Fed Hits the Gas on Tapering
At the conclusion of its meeting today, the Fed announced it will be doubling its tapering pace to $30B/month starting in January, circling a completion date of mid-March for QE. The Fed had left itself an opening to adjust its pace at the November meeting and Powell and crew took advantage by hitting the gas here.
When asked why the Fed doesn’t just abolish its asset purchasing in one go. He responded saying the Fed chooses to take a “methodical approach” in its strategy as “markets are sensitive” to such changes (i.e. Taper Tantrum).
In fact, the Fed doesn’t see the act of tapering to be nearly as important as giving markets a heads up on tapering. “When we communicate what we’re going to do, markets move immediately… financial conditions change on the expectation of things happening,” a not-so-subtle acknowledgment of the Fed’s forward guidance power.
Now that tapering is coming to an end in March, questions on balance sheet roll off inevitably crop up. Powell clearly kicked the can on this one by stating, “We haven’t made any decisions at all about when runoff would start”, but that it will be discussed in coming meetings.
Takeaway – The Fed did as expected, not much else to say here other than interest rate hikes are on the table starting in March.
“Nobody knows where the economy will be in 3 years.” Powell led off with this in his first question, clearly stating that the FOMC’s projections are not gospel. It’s no surprise considering the Fed upshifted their rate projections significantly with the dot plot now showing a median Fed Funds of 0.9% in 2022 and 1.6% in 2023, a projected three rate hikes each year. Long-term Fed Funds stayed unchanged at 2.5%.
Although this was a massive swing in the dots, market reactions were somewhat muted as markets have been projecting at least two hikes in 2022 for the past couple of months. Powell made sure to address this by saying inflation data received following the November meeting prompted to Fed to immediately adjust its rate projections for next year, they just had to wait until now to release it.
Takeaway – The Fed finally caught up with markets on interest rate projections, but the timing of these hikes remains to be seen as the Fed has yet to meet its full employment goals
Powel awkwardly admitted that the Fed has (more than) achieved its inflation goals. The decision to double the pace of tapering was clearly made in response to the flood of historic inflation data as Powell himself admitted.
The word transitory has been officially retired and made no appearance in the press release. Powell did defend the Fed’s projections earlier this year and argued the Fed is doing its best to “adjust its framework” to new data.
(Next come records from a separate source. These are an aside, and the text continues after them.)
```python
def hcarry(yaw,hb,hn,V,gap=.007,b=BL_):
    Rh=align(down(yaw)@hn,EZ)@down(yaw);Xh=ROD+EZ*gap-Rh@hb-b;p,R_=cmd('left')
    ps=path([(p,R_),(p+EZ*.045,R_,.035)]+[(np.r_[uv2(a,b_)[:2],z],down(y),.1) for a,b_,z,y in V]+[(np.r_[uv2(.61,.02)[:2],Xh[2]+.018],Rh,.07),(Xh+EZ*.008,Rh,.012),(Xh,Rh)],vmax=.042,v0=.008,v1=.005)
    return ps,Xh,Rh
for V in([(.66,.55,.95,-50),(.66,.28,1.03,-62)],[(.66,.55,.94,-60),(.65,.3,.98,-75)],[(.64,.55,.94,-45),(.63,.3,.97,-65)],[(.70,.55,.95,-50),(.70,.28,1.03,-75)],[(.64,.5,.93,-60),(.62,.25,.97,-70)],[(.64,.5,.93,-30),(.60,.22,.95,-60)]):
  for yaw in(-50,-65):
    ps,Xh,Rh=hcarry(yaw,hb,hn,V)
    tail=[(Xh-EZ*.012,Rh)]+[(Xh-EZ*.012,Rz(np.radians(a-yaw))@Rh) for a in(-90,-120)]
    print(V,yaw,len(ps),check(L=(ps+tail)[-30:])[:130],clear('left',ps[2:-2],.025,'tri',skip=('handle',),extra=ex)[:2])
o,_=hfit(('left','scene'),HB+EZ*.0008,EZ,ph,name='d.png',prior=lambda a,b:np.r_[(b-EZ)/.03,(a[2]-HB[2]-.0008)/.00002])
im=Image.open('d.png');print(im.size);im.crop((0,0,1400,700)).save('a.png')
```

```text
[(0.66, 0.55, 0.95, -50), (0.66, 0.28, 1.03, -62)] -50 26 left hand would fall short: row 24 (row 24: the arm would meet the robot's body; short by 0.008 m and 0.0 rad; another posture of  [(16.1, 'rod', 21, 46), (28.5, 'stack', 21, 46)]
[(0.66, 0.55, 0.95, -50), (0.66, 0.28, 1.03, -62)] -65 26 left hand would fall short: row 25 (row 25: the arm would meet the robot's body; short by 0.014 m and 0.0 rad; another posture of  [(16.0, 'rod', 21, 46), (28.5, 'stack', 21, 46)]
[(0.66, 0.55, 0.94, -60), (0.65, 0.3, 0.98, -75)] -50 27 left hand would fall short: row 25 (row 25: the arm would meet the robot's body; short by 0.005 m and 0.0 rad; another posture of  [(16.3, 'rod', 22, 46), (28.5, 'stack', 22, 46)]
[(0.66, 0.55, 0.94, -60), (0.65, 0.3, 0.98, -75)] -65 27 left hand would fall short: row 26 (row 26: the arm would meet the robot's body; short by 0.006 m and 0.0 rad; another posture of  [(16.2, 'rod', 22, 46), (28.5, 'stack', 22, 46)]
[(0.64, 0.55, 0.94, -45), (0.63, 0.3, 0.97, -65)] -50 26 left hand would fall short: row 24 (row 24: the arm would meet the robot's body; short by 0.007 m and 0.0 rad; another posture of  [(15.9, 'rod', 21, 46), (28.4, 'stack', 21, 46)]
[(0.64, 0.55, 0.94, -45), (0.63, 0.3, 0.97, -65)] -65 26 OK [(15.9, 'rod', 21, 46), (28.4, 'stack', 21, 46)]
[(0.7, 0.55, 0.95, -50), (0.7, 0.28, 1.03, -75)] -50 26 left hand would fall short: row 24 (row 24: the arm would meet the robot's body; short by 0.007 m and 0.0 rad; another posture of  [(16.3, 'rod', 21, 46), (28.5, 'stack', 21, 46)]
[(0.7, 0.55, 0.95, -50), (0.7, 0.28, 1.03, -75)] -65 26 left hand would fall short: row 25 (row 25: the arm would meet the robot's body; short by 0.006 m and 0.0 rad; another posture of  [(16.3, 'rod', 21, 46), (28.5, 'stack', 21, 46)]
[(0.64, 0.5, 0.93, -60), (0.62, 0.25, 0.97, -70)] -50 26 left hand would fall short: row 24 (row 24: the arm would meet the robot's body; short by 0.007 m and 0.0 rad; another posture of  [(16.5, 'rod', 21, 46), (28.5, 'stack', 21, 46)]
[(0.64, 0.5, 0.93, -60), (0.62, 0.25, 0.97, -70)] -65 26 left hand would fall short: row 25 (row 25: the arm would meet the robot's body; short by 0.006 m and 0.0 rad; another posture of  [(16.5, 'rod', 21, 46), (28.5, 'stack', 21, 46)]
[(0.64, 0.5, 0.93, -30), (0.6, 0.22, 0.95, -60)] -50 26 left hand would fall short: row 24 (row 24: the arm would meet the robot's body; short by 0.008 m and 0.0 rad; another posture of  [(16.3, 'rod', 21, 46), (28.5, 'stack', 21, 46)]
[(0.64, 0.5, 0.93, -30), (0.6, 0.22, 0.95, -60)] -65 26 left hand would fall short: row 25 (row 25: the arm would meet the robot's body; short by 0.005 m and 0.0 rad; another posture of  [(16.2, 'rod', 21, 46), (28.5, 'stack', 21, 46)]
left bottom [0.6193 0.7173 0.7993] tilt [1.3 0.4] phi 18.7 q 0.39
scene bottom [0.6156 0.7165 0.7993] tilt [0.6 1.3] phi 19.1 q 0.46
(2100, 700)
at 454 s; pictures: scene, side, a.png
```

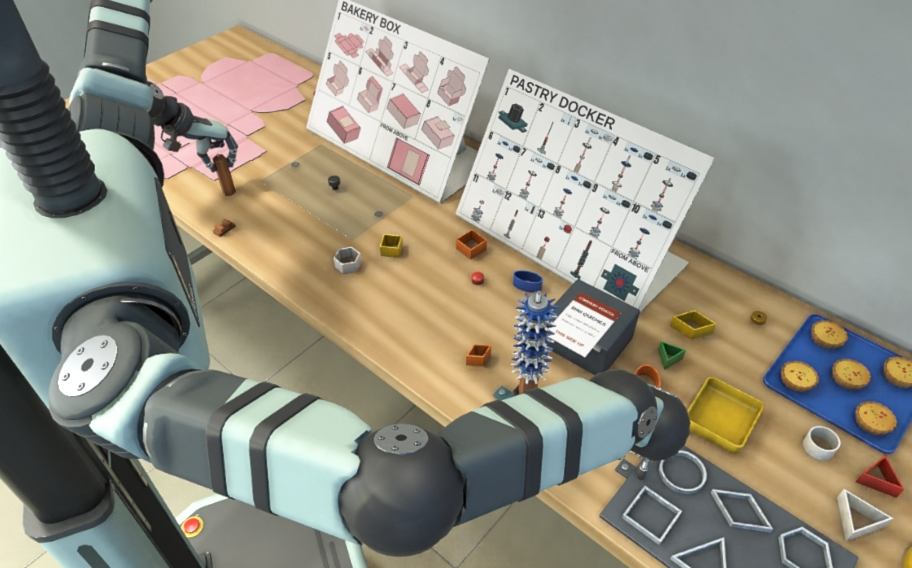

Powell still sees supply chains as the biggest contributor to inflation issues and refused to opine on the impact fiscal stimulus has had, “It’s not the Fed’s job, we aren’t the CBO…We take fiscal policy as it arrives at the front door”.
When asked about wage inflation, Powell remarked, “Thus far, wage growth has not been a major contributor to the elevated levels of inflation” but did admit the Fed is “attentive to the risks”.
Takeaway – Although the Fed was behind the curve on inflation, it’s okay because they knew they were behind the curve. Supply chains continue to be the issue and wage inflation is being monitored appropriately.
Since the Fed’s inflation goals have been met, labor is now the clear driver in determining the Fed’s policy. The Fed is rapidly approaching it’s “maximum employment” goal, at least by past standards. Powell was careful not to providing a quantitative qualifier for max employment for this exact reason.
Additionally, Powell acknowledged that the labor market has undergone a fundamental change due to Covid. Although the Fed became more optimistic in its 2022 unemployment projection, adjusting down from 4.8% to 4.3%, participation remains a problem.
Takeaway – As we said last meeting, fully employment will dictate rate hikes going forward.
Markets were vindicated in their projections of two rate hikes in 2022, with the Fed’s projections even exceeding the consensus forecasts.
2T unch at 0.66%
10T up 1bp to 1.45%
Equity markets responded positively with most indexes higher following the conference.